The question should be about cutting Medicare, it should be how to we reduce medical costs on the whole? That would save billions.
Someone in Congress should introduce the Future Dramatic Spending Cuts Act, which would require big spending cuts, but only once everyone who voted for the bill has left office.
The jokes write themselves people! The joke write themselves... sigh.
With each passing year that the United States refuses to deal with its deficit, the problem gets worse, owing to the compounding of interest... For the past three George W. Bush budgets and at least the first Obama budget, the country is borrowing, borrowing, borrowing as if tomorrow will never come.
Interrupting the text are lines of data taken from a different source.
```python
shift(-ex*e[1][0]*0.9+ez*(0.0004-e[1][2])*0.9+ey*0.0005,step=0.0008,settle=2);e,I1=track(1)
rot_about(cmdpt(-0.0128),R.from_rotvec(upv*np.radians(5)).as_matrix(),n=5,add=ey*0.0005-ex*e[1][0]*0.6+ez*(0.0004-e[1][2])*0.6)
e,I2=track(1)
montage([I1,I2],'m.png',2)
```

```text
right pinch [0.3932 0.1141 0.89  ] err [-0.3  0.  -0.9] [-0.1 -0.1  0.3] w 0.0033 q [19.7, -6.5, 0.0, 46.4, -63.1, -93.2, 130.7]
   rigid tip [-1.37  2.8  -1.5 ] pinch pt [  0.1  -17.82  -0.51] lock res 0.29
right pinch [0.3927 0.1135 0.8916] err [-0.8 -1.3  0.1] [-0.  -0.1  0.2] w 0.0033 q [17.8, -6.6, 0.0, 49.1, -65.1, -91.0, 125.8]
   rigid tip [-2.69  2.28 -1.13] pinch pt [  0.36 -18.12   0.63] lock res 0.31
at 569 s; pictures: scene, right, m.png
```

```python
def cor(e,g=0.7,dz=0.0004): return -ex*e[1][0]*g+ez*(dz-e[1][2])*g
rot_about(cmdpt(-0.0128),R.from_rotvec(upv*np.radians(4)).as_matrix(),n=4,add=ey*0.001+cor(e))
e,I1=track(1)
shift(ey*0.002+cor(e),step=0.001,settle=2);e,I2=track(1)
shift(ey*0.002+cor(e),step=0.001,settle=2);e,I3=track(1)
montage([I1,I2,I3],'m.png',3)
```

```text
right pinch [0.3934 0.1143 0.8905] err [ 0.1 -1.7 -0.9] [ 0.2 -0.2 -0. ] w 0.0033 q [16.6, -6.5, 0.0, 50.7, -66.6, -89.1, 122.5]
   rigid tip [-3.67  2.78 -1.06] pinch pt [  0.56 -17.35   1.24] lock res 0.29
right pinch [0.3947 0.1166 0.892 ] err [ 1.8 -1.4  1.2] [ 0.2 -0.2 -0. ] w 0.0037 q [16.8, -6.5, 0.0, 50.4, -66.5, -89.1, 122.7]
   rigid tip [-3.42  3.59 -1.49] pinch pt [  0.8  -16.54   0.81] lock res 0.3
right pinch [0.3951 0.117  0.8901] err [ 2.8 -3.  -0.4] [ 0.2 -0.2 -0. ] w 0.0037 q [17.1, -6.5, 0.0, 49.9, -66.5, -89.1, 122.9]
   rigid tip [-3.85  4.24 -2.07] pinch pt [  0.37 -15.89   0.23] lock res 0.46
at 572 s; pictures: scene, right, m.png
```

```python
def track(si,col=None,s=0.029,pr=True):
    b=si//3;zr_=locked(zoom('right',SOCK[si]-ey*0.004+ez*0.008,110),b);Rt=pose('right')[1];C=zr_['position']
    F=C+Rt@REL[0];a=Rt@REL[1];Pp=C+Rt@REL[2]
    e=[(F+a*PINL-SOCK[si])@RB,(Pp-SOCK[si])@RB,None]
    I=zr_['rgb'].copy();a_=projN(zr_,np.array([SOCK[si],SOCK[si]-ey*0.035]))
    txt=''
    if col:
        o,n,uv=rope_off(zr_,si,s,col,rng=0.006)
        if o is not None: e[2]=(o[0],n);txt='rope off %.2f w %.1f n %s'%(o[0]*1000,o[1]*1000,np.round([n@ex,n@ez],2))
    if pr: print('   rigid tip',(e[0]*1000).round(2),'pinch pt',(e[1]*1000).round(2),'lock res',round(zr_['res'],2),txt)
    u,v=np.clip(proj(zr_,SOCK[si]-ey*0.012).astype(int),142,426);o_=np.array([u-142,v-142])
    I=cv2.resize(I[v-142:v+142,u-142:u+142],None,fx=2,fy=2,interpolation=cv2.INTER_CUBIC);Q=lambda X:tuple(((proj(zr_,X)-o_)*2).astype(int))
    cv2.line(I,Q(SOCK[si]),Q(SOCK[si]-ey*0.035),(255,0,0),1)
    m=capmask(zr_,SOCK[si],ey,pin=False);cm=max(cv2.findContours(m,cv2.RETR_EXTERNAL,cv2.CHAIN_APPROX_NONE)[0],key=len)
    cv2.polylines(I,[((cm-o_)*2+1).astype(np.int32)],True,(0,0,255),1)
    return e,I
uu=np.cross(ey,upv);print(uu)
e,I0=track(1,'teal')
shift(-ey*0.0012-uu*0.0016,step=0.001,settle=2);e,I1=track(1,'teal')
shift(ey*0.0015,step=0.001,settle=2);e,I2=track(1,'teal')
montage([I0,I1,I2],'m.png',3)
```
And with this he goes back to the N.F.L. Look, part of the reason the U.S. is able to borrow, borrow, borrow is because the U.S.A. has more assets than anyone else. To compare it to the financial crisis is flat out wrong. What happened there was that people with few assets were given homes or credit lines they couldn't afford. What's happening with the federal government is much different. Should we be concerned with government spending? By all means yes, but it doesn't work the way Mr. Easterbrook wants it to work. The Federal government can borrow because Americans and non-Americans want to lend their money to the U.S. And when these people buy Treasury bonds, the U.S. usually don't lose too much money (if any) on the deal because interest rates on those bonds are so low.